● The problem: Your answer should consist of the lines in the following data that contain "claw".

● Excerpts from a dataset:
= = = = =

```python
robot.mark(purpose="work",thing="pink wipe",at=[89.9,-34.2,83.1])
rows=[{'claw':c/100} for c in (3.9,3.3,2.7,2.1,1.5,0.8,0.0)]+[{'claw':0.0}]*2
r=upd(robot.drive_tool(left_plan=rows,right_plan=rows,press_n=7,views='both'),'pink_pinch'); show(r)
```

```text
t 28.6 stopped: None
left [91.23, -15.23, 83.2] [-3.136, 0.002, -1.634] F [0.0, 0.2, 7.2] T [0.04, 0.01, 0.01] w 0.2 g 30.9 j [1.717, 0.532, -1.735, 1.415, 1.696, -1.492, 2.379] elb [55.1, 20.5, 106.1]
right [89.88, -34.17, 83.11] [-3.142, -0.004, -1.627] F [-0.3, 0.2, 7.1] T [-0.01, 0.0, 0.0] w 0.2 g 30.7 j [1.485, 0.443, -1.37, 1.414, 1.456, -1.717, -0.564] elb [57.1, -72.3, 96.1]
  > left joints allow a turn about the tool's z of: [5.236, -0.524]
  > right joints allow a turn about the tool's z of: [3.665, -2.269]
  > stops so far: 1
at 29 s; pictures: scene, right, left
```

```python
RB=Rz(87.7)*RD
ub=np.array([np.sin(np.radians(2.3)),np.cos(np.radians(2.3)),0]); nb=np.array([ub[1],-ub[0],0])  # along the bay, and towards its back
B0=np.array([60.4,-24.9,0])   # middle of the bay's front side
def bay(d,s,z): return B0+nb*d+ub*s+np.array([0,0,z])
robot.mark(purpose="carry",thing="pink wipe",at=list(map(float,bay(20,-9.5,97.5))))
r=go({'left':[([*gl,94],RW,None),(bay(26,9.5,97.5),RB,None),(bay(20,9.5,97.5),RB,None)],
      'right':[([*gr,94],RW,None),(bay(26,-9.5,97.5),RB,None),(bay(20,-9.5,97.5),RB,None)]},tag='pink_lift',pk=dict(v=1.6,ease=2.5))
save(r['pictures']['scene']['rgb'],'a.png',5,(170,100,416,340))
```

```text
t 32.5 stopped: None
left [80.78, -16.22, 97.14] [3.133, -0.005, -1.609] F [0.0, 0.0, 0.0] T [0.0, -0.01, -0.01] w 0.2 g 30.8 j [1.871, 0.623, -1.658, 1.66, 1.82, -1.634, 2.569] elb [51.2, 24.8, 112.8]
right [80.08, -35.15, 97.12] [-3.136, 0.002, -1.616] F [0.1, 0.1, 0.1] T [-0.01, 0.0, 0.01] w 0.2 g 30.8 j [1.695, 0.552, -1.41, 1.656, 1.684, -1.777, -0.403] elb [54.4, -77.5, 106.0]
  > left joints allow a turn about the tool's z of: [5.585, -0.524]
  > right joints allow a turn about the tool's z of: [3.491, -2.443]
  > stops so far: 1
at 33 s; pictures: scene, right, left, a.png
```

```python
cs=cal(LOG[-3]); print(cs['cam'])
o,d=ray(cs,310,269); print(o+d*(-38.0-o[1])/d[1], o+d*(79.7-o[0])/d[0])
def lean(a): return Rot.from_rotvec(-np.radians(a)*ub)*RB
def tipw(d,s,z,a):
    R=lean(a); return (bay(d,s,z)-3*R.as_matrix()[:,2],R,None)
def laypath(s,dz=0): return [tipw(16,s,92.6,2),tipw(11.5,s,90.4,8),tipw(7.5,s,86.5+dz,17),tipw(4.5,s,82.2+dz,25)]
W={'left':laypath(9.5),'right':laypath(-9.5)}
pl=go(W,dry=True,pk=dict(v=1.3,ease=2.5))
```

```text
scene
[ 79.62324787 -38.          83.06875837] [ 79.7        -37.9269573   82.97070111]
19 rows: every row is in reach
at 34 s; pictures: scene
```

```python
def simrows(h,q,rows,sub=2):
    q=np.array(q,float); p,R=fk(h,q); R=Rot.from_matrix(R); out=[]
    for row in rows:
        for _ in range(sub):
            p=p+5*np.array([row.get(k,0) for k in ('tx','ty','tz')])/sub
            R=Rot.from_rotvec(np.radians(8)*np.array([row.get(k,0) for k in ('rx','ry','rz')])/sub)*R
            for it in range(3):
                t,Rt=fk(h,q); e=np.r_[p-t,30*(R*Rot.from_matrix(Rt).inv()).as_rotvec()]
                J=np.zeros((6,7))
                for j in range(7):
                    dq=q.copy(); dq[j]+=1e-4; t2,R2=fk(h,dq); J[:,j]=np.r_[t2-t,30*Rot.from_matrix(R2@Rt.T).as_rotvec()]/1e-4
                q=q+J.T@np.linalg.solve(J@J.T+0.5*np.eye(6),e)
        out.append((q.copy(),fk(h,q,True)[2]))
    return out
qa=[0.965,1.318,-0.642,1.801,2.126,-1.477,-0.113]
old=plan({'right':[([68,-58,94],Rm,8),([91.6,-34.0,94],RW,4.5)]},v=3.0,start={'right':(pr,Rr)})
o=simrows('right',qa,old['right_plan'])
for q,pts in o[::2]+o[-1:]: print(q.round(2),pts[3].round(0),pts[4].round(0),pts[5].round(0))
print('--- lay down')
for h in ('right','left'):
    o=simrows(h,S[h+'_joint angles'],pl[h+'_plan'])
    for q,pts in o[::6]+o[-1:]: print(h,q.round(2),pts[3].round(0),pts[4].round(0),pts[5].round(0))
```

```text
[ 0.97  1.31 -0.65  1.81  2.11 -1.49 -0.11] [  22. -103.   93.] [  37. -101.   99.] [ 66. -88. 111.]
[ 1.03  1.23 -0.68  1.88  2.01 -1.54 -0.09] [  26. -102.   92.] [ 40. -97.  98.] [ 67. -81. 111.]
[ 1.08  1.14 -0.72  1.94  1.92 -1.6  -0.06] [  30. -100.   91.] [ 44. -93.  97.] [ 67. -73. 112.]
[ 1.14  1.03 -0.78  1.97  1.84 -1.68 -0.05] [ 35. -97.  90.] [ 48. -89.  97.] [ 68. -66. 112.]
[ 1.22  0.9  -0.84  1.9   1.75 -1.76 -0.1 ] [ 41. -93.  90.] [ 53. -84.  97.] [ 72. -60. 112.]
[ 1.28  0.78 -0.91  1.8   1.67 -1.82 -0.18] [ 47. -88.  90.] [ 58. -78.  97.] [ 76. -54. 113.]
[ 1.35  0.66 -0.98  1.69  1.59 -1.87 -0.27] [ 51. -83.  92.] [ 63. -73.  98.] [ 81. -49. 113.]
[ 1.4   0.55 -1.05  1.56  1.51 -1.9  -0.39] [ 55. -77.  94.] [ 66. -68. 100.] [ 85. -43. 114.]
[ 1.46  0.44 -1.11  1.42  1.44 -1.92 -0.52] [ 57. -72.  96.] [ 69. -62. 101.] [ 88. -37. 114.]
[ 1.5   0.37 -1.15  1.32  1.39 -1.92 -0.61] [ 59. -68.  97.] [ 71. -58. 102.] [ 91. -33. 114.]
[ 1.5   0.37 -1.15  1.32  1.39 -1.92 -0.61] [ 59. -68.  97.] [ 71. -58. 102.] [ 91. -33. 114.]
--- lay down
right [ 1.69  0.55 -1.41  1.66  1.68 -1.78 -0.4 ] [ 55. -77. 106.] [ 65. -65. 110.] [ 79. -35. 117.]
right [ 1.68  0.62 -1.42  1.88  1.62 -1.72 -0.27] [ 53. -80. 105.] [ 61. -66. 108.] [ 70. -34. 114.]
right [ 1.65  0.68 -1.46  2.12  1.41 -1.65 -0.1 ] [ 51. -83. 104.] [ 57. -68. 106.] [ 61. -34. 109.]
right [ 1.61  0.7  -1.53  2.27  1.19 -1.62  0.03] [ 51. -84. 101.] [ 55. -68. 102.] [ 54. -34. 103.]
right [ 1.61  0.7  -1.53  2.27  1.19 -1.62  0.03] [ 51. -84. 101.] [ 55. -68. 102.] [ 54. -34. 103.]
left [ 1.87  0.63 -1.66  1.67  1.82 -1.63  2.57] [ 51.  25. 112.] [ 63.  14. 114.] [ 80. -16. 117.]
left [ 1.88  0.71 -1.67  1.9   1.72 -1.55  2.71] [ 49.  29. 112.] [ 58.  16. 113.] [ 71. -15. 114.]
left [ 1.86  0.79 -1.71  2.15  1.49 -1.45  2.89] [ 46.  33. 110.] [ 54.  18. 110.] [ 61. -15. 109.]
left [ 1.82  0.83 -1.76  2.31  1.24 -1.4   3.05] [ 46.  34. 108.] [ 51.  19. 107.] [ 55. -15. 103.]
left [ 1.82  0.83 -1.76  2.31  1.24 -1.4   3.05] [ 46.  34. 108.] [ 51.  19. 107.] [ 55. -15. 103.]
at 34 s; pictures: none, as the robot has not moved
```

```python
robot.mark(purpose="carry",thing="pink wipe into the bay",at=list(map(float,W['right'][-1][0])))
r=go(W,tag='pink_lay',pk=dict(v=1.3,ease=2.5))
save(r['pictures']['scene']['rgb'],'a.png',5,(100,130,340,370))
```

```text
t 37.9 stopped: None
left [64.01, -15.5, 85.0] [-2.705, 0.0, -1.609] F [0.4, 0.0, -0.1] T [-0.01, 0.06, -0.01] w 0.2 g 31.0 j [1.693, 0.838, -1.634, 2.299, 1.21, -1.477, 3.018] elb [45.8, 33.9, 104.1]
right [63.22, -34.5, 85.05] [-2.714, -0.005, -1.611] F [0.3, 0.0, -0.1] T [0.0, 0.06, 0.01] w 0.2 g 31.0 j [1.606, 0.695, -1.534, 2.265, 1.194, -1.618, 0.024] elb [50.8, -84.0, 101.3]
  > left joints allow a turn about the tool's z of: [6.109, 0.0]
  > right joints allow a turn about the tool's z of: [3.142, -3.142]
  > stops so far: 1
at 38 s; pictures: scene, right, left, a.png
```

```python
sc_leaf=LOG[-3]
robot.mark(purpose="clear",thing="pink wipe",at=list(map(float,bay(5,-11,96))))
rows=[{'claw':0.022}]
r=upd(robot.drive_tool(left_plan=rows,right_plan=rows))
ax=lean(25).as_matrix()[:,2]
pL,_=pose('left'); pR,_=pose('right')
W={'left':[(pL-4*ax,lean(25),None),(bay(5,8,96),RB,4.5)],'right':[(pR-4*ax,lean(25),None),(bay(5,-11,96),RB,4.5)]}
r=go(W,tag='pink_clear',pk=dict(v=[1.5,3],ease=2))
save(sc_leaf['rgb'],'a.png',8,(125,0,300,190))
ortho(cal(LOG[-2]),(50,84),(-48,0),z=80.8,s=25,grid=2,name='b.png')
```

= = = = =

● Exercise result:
rows=[{'claw':c/100} for c in (3.9,3.3,2.7,2.1,1.5,0.8,0.0)]+[{'claw':0.0}]*2
rows=[{'claw':0.022}]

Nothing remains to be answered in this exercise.